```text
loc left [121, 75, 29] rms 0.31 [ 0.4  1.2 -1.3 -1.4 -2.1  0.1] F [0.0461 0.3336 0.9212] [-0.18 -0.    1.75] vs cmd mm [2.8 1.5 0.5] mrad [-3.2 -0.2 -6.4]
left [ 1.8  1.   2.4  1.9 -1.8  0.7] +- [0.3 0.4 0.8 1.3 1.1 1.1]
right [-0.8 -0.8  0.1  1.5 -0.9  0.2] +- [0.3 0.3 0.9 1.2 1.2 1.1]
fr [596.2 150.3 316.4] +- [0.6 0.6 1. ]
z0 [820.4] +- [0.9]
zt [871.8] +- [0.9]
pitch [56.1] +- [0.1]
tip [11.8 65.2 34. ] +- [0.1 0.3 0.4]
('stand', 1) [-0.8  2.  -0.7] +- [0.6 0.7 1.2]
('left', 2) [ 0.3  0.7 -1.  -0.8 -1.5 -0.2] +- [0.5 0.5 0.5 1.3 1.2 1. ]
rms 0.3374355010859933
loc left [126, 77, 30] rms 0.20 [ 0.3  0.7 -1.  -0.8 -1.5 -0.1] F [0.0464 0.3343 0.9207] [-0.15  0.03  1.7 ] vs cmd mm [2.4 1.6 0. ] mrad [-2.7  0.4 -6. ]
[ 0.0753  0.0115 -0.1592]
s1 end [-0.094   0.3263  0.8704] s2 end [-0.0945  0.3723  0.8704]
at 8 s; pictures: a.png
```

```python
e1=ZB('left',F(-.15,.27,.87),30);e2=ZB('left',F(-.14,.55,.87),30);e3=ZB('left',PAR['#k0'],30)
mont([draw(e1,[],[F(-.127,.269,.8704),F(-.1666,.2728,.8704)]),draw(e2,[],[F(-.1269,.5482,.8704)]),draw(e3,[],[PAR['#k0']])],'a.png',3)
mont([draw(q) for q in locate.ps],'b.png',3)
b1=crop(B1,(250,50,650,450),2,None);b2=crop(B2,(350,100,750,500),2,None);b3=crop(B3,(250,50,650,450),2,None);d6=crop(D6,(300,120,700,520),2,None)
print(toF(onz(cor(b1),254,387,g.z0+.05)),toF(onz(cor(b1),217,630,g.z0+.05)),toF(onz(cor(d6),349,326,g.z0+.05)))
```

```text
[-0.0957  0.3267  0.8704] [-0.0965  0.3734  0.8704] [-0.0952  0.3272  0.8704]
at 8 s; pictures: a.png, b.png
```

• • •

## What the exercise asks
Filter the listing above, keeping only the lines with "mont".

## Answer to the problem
mont([draw(e1,[],[F(-.127,.269,.8704),F(-.1666,.2728,.8704)]),draw(e2,[],[F(-.1269,.5482,.8704)]),draw(e3,[],[PAR['#k0']])],'a.png',3)
mont([draw(q) for q in locate.ps],'b.png',3)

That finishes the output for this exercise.